Dynamic Gait Index(DGI)


 Dynamic Gait Index (DGI,ダイナミックゲイトインデックス) は,動的な歩行能力を評価する指標です。以下にその目的,方法および特性(信頼性や妥当性など)について説明します。

評価の目的と対象

 Dynamic Gait Index (DGI) は外部環境の変化に対応して安定した歩行ができるかを評価します。ただ歩行するだけでなく,歩行速度を変えたり,歩きながら頭部を動かしたりする課題を行わせます。
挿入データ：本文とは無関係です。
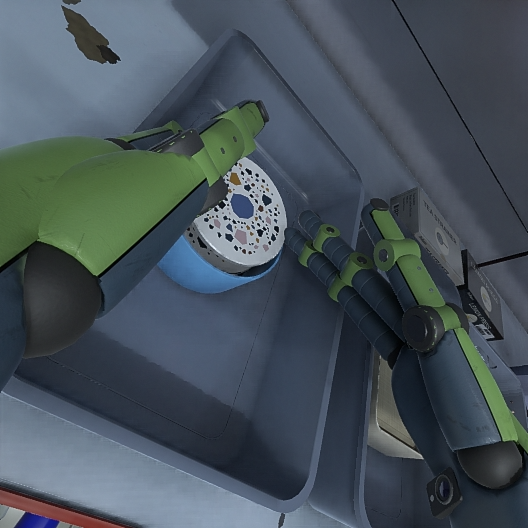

DGIは歩行能力に加え,バランス能力や転倒リスクを評価するために開発され,これまで高齢者,脳卒中,脳損傷,パーキンソン病,多発性硬化症,前庭機能障害の患者さんを対象に用いられてきました。一人で歩行可能なことが適用条件で,歩行に介助が必要な人は対象外になります。

評価の方法

評価の項目と手順

 Dynamic Gait Indexは以下の8つの課題で構成されています。

  1. 平地歩行(6.1mの平地歩行)
  2. 歩行速度を変える(通常(1.5m)→速く(1.5m)→ゆっくり(1.5m)
  3. 頭部を横に向けて歩く(右を見る→左を見る→正面)
  4. 頭部を上下させて歩く(上を見る→下を見る→正面)
  5. 歩行と軸足回転(歩行中に逆を向いて止まる)
  6. 障害物を越える(歩行中に靴箱を越える)
  7. 円錐の周りを回る(一つ目右に一回り→二つめ左に一回り)
  8. 階段(階段昇降:必要に応じて手すり使用)

 対象者は歩行補助具を使用することもできます。いずれの課題も0〜3点の4段階(3が最も良好)で評価して,最大得点は24点になります。得点の詳細は以下のようになります。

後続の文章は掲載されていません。